Heat Transfer and Hydraulic Resistance in Turbulent Flow in Vertical Round Tubes at Supercritical Pressures—Part 1: Results From Numerical Simulations Using Algebraic Turbulent Viscosity Models

Abstract

Abstract The review of numerical studies on supercritical pressure (SCP) coolants heat transfer and hydraulic resistance in turbulent flow in vertical round tubes based on Reynolds-averaged Navier–Stokes (RANS) equations and different models for turbulent viscosity is presented. The paper is the first part of the general analysis, the works based on using algebraic turbulence models of different complexity are considered in it.
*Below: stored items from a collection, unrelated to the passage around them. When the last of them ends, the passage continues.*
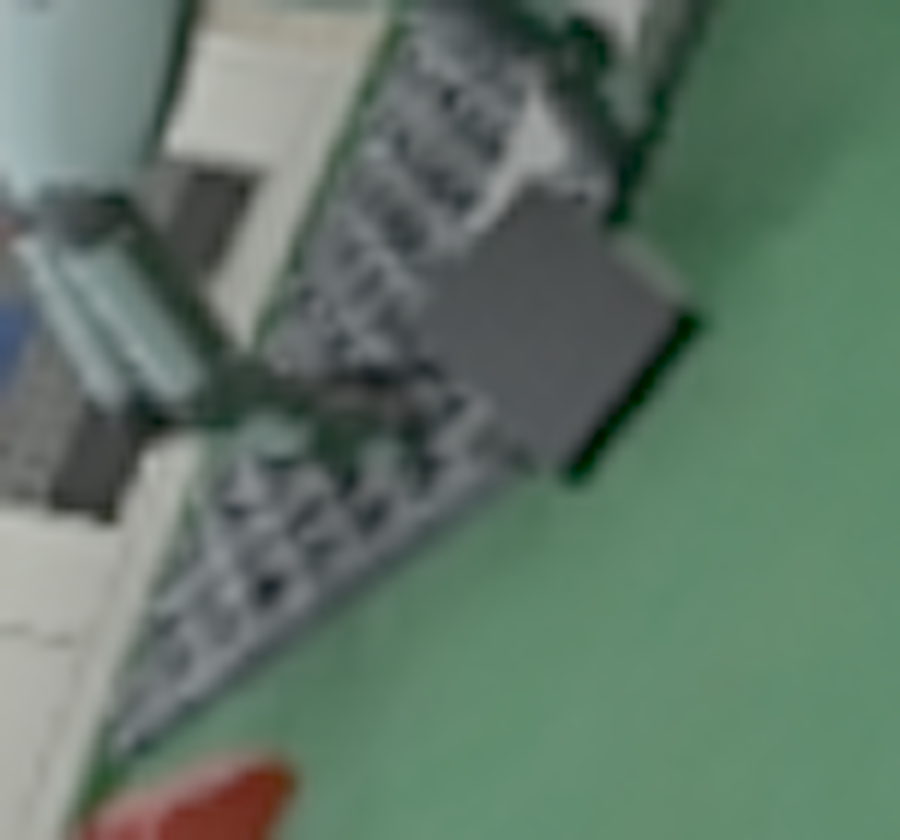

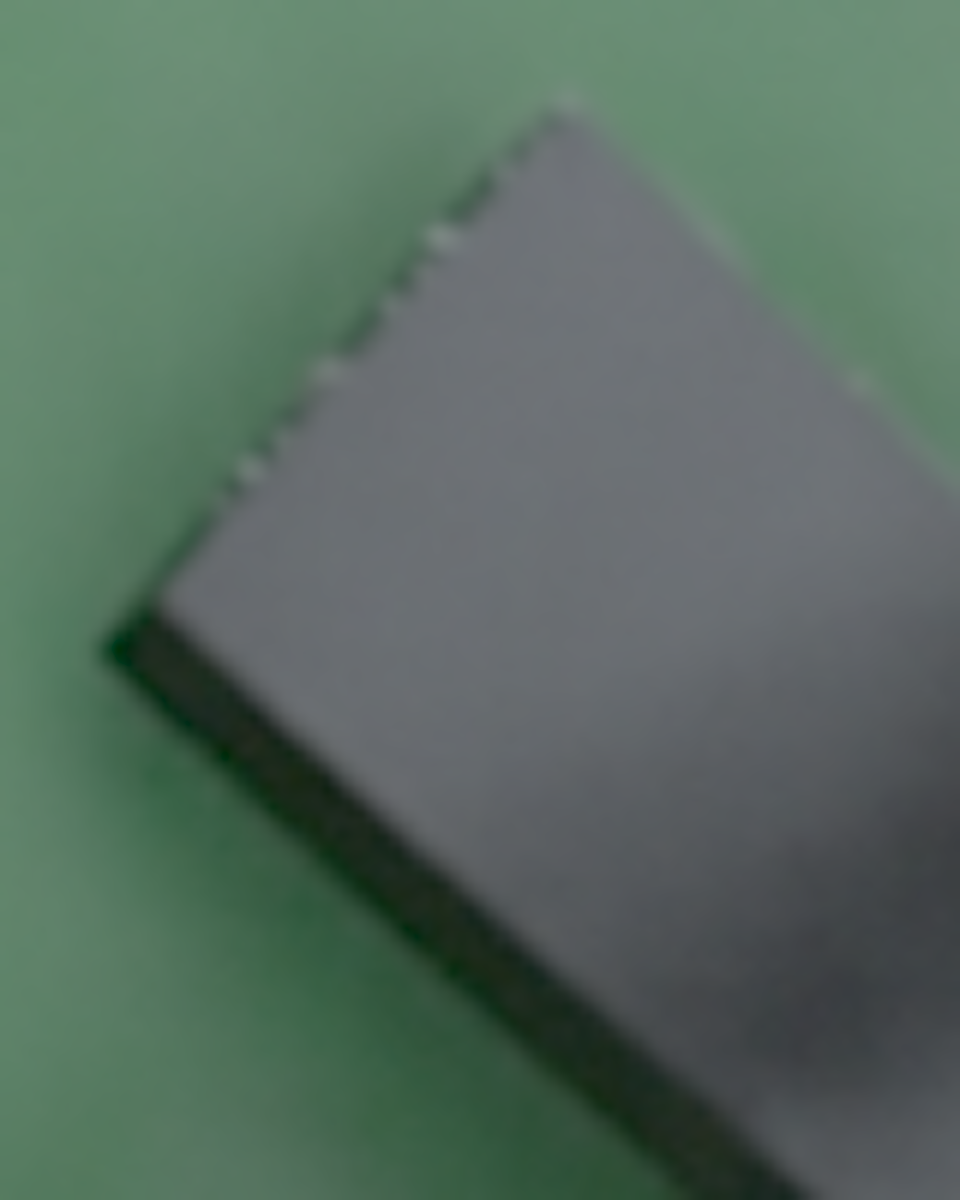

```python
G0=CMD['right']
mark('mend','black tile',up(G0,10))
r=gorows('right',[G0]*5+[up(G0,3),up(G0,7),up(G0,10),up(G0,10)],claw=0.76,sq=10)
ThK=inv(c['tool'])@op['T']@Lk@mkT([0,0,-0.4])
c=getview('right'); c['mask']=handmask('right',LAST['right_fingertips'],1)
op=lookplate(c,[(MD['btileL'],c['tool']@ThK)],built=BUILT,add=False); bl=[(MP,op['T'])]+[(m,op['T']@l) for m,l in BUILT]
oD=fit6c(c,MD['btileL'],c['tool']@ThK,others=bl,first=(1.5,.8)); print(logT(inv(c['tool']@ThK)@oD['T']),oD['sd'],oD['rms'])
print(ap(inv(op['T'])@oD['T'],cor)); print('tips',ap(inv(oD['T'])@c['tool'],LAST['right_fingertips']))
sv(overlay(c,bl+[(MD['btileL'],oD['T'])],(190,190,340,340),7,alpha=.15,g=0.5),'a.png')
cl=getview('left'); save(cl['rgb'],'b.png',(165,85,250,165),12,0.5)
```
The main attention is paid to Petukhov–Medvetskaya and Popov et al. models. They were developed especially for simulating heat transfer in tubes of the coolants with significantly variable properties (droplet liquids, gases, and SCP fluids) under heating and cooling conditions. These predictions were verified on the entire reliable experimental database known at that time (the data for SCP H2O, CO2, N2, He, etc.). It is shown that in the case of turbulent flow in vertical round tubes, these models make it possible predicting heat transfer and hydraulic resistance characteristics of SCP flows that agree well with the existed reliable experimental data on normal and certain modes of deteriorated heat transfer, if significant influence of buoyancy and radical flow restructuring are absent. In addition, due to their relative simplicity and clearness, these methods made it possible recognizing certain important physical effects, which are useful for constructing advanced models of SCP-liquid thermohydraulics. For the more complicated cases than a flow in round vertical tubes, as well as for the case of rather strong buoyancy effect, more sophisticated prediction techniques must be applied.